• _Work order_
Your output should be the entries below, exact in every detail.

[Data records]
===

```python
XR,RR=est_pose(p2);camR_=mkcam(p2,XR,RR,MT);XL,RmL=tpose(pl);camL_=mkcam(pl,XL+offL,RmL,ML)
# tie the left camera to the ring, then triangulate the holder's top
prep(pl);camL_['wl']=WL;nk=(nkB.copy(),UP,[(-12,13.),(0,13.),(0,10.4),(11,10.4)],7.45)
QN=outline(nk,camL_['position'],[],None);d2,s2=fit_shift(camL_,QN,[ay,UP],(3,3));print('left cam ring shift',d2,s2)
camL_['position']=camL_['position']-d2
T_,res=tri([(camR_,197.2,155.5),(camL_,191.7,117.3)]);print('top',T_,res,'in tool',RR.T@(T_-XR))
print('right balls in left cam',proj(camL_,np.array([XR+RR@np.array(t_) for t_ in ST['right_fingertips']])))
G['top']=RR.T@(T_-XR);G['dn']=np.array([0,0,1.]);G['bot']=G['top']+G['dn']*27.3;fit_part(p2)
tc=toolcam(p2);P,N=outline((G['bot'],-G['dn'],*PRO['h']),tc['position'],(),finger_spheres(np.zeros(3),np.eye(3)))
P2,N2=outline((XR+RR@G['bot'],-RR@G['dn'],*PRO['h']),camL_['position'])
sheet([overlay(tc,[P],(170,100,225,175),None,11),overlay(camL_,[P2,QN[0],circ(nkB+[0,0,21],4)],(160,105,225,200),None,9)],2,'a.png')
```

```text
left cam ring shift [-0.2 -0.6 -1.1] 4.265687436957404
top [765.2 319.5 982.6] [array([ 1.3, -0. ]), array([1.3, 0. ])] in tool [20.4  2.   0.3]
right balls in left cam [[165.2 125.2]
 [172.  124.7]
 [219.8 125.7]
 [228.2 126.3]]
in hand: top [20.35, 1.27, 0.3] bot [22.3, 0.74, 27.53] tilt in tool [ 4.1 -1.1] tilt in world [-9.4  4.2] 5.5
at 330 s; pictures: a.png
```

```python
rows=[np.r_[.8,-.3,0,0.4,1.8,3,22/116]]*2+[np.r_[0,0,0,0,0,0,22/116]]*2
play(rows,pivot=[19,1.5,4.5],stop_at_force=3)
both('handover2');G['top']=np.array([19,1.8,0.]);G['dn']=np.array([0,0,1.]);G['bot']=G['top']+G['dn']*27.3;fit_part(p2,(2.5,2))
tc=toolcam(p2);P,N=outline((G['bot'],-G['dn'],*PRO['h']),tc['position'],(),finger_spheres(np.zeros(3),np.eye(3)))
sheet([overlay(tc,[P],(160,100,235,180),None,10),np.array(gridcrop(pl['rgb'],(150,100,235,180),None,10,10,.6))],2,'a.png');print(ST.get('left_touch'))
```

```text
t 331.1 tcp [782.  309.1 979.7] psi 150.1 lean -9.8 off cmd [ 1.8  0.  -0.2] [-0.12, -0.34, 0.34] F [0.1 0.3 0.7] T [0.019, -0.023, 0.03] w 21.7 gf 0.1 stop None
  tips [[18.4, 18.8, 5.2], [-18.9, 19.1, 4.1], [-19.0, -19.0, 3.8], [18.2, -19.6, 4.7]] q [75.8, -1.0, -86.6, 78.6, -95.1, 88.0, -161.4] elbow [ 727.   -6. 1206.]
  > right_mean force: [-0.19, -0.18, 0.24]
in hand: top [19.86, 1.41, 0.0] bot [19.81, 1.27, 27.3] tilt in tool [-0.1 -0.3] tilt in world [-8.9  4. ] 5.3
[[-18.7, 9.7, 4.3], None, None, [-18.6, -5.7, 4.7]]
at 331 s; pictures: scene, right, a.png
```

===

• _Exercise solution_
```python
XR,RR=est_pose(p2);camR_=mkcam(p2,XR,RR,MT);XL,RmL=tpose(pl);camL_=mkcam(pl,XL+offL,RmL,ML)
# tie the left camera to the ring, then triangulate the holder's top
prep(pl);camL_['wl']=WL;nk=(nkB.copy(),UP,[(-12,13.),(0,13.),(0,10.4),(11,10.4)],7.45)
QN=outline(nk,camL_['position'],[],None);d2,s2=fit_shift(camL_,QN,[ay,UP],(3,3));print('left cam ring shift',d2,s2)
camL_['position']=camL_['position']-d2
T_,res=tri([(camR_,197.2,155.5),(camL_,191.7,117.3)]);print('top',T_,res,'in tool',RR.T@(T_-XR))
print('right balls in left cam',proj(camL_,np.array([XR+RR@np.array(t_) for t_ in ST['right_fingertips']])))
G['top']=RR.T@(T_-XR);G['dn']=np.array([0,0,1.]);G['bot']=G['top']+G['dn']*27.3;fit_part(p2)
tc=toolcam(p2);P,N=outline((G['bot'],-G['dn'],*PRO['h']),tc['position'],(),finger_spheres(np.zeros(3),np.eye(3)))
P2,N2=outline((XR+RR@G['bot'],-RR@G['dn'],*PRO['h']),camL_['position'])
sheet([overlay(tc,[P],(170,100,225,175),None,11),overlay(camL_,[P2,QN[0],circ(nkB+[0,0,21],4)],(160,105,225,200),None,9)],2,'a.png')
```

```text
left cam ring shift [-0.2 -0.6 -1.1] 4.265687436957404
top [765.2 319.5 982.6] [array([ 1.3, -0. ]), array([1.3, 0. ])] in tool [20.4  2.   0.3]
right balls in left cam [[165.2 125.2]
 [172.  124.7]
 [219.8 125.7]
 [228.2 126.3]]
in hand: top [20.35, 1.27, 0.3] bot [22.3, 0.74, 27.53] tilt in tool [ 4.1 -1.1] tilt in world [-9.4  4.2] 5.5
at 330 s; pictures: a.png
```

```python
rows=[np.r_[.8,-.3,0,0.4,1.8,3,22/116]]*2+[np.r_[0,0,0,0,0,0,22/116]]*2
play(rows,pivot=[19,1.5,4.5],stop_at_force=3)
both('handover2');G['top']=np.array([19,1.8,0.]);G['dn']=np.array([0,0,1.]);G['bot']=G['top']+G['dn']*27.3;fit_part(p2,(2.5,2))
tc=toolcam(p2);P,N=outline((G['bot'],-G['dn'],*PRO['h']),tc['position'],(),finger_spheres(np.zeros(3),np.eye(3)))
sheet([overlay(tc,[P],(160,100,235,180),None,10),np.array(gridcrop(pl['rgb'],(150,100,235,180),None,10,10,.6))],2,'a.png');print(ST.get('left_touch'))
```

```text
t 331.1 tcp [782.  309.1 979.7] psi 150.1 lean -9.8 off cmd [ 1.8  0.  -0.2] [-0.12, -0.34, 0.34] F [0.1 0.3 0.7] T [0.019, -0.023, 0.03] w 21.7 gf 0.1 stop None
  tips [[18.4, 18.8, 5.2], [-18.9, 19.1, 4.1], [-19.0, -19.0, 3.8], [18.2, -19.6, 4.7]] q [75.8, -1.0, -86.6, 78.6, -95.1, 88.0, -161.4] elbow [ 727.   -6. 1206.]
  > right_mean force: [-0.19, -0.18, 0.24]
in hand: top [19.86, 1.41, 0.0] bot [19.81, 1.27, 27.3] tilt in tool [-0.1 -0.3] tilt in world [-8.9  4. ] 5.3
[[-18.7, 9.7, 4.3], None, None, [-18.6, -5.7, 4.7]]
at 331 s; pictures: scene, right, a.png
```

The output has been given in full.